Ripple tokens sold to public are not securities, judge says

Ripple XRP token and cash
Ruslan Lytvyn/Ruslan - Adobe Stock

A federal judge ruled that the Ripple Labs token is a security when sold to institutional investors but not the general public, a long-awaited decision that was widely hailed as a victory for the crypto industry over the SEC.

U.S. District Judge Analisa Torres in New York on Thursday said that the crypto firm's sales of the XRP token to sophisticated investors met the test for an investment contract under federal securities law because those buyers "would have understood that Ripple was pitching a speculative value proposition for XRP with potential profits."

But the judge said that didn't apply to programmatic investors, meaning the broader public buying crypto on secondary markets. She said there was no evidence that such investors could parse the many statements made by Ripple about XRP. The judge said many statements cited by the Securities and Exchange Commission may not have been shared with the broader public.

XRP soared on the ruling, and was up around 27% in early afternoon trading on Thursday, with many industry figures and experts highlighting the judge's ruling on secondary-market crypto sales as win. Whether cryptocurrencies are securities has long been a major question hanging over the industry, which has argued it's not subject to the jurisdiction of the SEC and other regulators.

"My overall impression is this is a positive decision for the digital asset industry," said David Tramel Stabile, a Miami-based partner at Winston & Strawn specializing in crypto. 

"The critical component of the decision is the conclusion that secondary market purchases of XRP do not constitute purchases of securities, as buyers could not have known if their payments of money went to Ripple or someone else," he said.

The SEC didn't immediately respond to a request for comment, but the ruling comes as the regulator has aggressively targeted crypto firms for allegedly selling unregistered securities.
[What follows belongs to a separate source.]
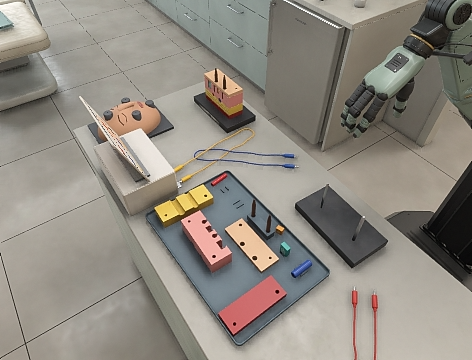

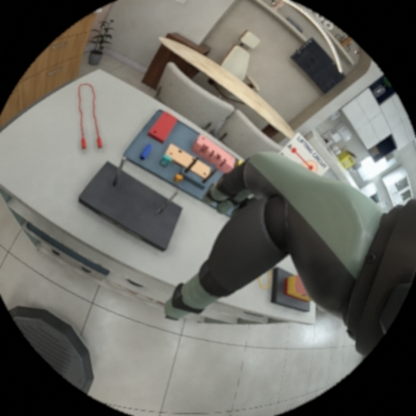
Earlier on Thursday, the SEC sued Celsius Network and its former chief executive officer, Alex Mashinsky, who was also charged with fraud by federal prosecutors in New York.

David Brill, former deputy general counsel of bankrupt crypto broker Voyager Digital, said Torres's ruling may be a "watershed moment for the classification of digital assets." He said it boded particularly well for Coinbase Global, which was sued by the SEC last month.

"It undermines the SEC's position that tokens sold on Coinbase's platform were sales of unregistered securities," Brill said.

The SEC sued San Francisco-based Ripple and top executives in December 2020. It accused the company, co-founder Christian Larsen and Chief Executive Officer Bradley Garlinghouse of misleading investors in XRP by selling more than $1 billion worth of the tokens without registering them, depriving investors of information about the cryptocurrency and Ripple's business. 

Garlinghouse claimed victory in a tweet on Thursday.

"Thankful to everyone who helped us get to today's decision — one that is for all crypto innovation in the U.S. More to come," he wrote.

The SEC's case against Ripple will still proceed on the institutional-sales claims, though any trial may be delayed by appeals of Torres's ruling.

The case is SEC v. Ripple Labs Inc., 20-cv-10832, US District Court, Southern District of New York.